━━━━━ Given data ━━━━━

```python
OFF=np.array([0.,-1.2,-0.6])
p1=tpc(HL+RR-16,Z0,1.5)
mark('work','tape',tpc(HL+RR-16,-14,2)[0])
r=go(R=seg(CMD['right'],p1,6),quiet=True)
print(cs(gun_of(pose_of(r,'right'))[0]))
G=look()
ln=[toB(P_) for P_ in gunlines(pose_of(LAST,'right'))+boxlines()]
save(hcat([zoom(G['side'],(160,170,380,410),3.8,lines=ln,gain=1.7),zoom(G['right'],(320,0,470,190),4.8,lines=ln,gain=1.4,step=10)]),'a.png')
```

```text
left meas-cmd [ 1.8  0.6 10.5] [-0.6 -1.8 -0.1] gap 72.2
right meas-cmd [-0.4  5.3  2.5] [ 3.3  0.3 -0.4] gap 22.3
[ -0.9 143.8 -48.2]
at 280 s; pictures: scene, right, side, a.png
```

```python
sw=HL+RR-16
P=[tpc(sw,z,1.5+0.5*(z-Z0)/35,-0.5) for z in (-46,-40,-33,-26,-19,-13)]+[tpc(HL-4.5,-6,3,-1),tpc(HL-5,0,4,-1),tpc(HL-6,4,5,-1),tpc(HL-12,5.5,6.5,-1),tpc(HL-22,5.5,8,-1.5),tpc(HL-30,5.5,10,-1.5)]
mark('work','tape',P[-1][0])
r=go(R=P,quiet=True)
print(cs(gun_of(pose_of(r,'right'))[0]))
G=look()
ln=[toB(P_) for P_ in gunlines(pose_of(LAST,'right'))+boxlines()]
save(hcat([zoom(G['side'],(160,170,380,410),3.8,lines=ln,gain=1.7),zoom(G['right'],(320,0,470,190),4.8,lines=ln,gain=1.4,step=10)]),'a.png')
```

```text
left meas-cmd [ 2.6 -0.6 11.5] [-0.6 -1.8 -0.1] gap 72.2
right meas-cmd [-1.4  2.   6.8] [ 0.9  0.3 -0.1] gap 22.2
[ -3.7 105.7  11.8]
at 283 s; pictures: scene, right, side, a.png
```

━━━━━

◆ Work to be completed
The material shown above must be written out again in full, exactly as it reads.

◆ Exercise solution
```python
OFF=np.array([0.,-1.2,-0.6])
p1=tpc(HL+RR-16,Z0,1.5)
mark('work','tape',tpc(HL+RR-16,-14,2)[0])
r=go(R=seg(CMD['right'],p1,6),quiet=True)
print(cs(gun_of(pose_of(r,'right'))[0]))
G=look()
ln=[toB(P_) for P_ in gunlines(pose_of(LAST,'right'))+boxlines()]
save(hcat([zoom(G['side'],(160,170,380,410),3.8,lines=ln,gain=1.7),zoom(G['right'],(320,0,470,190),4.8,lines=ln,gain=1.4,step=10)]),'a.png')
```

```text
left meas-cmd [ 1.8  0.6 10.5] [-0.6 -1.8 -0.1] gap 72.2
right meas-cmd [-0.4  5.3  2.5] [ 3.3  0.3 -0.4] gap 22.3
[ -0.9 143.8 -48.2]
at 280 s; pictures: scene, right, side, a.png
```

```python
sw=HL+RR-16
P=[tpc(sw,z,1.5+0.5*(z-Z0)/35,-0.5) for z in (-46,-40,-33,-26,-19,-13)]+[tpc(HL-4.5,-6,3,-1),tpc(HL-5,0,4,-1),tpc(HL-6,4,5,-1),tpc(HL-12,5.5,6.5,-1),tpc(HL-22,5.5,8,-1.5),tpc(HL-30,5.5,10,-1.5)]
mark('work','tape',P[-1][0])
r=go(R=P,quiet=True)
print(cs(gun_of(pose_of(r,'right'))[0]))
G=look()
ln=[toB(P_) for P_ in gunlines(pose_of(LAST,'right'))+boxlines()]
save(hcat([zoom(G['side'],(160,170,380,410),3.8,lines=ln,gain=1.7),zoom(G['right'],(320,0,470,190),4.8,lines=ln,gain=1.4,step=10)]),'a.png')
```

```text
left meas-cmd [ 2.6 -0.6 11.5] [-0.6 -1.8 -0.1] gap 72.2
right meas-cmd [-1.4  2.   6.8] [ 0.9  0.3 -0.1] gap 22.2
[ -3.7 105.7  11.8]
at 283 s; pictures: scene, right, side, a.png
```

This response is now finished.